The tsakafara ritual is celebrated each year on a date predicted by a soothsayer. At the tsakafara people ask their ancestors for support and assistance in future projects, such as house building, business plans etc..
The duration and time of a tromba depends on the matters to be solved. At a tromba the spirits of the late kings are called upon and will appear to give advice through a possessed person.
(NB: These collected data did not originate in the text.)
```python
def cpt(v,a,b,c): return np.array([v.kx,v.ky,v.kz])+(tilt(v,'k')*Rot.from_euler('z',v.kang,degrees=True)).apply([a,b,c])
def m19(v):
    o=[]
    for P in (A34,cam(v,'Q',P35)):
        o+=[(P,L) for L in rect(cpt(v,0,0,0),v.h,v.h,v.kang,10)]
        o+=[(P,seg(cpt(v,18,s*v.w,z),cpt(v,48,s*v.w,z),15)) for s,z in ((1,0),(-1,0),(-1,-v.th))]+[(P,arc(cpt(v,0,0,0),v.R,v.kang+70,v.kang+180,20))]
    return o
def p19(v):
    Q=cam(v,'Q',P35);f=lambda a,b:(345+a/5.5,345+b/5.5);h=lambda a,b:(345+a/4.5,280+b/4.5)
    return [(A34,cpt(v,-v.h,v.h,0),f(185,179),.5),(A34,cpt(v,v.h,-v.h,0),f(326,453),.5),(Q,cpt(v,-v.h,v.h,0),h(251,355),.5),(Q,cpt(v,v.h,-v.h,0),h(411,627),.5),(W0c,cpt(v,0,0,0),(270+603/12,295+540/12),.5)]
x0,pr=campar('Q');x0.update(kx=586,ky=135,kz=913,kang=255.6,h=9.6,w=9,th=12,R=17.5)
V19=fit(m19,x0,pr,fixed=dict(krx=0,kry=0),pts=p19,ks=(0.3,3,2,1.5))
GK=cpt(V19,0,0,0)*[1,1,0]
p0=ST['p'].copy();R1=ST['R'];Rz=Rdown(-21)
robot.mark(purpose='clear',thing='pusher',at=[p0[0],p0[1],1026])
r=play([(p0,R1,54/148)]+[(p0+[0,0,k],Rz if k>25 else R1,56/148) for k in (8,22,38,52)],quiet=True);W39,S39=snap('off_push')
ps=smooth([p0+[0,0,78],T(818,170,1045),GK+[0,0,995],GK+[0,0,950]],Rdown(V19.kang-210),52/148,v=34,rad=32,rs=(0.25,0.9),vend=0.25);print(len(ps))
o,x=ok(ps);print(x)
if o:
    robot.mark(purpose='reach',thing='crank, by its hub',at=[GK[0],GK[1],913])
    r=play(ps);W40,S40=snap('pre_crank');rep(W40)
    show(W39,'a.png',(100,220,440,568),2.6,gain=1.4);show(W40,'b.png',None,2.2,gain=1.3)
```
Numerous fady protect wilderness areas, particularly including the Ankarana massif. Excessive cutting of mangrove trees for wood or the setting of bush fires are both prohibited, as is the use of nets with holes less than 15 millimeters to prevent catching immature fish. Certain species are protected through fady that forbid hunting them, including sharks, rays and crocodiles. Many fady also exist to regulate relations between the sexes. For instance, it is taboo for a girl to wash her own brother's clothing. Conservative communities adhere to a fady against medical injections, surgery or modern medicines due to their association with their historic enemies the Merina, who were the first to use them widely; instead, tromba ceremonies and traditional herbal remedies are commonly used for healing. These taboos are most strongly applied in the center of Antankarana territory around the village of Ambatoharaña and less so in the villages at the periphery of the region.
Funerals among the Antankarana are often celebratory events. Among villagers living near the sea, it is not uncommon for the remains of a loved one to be placed in a coffin which the family carries running into the sea.
At royal ceremonies a traditional dance called the rabiky is often performed.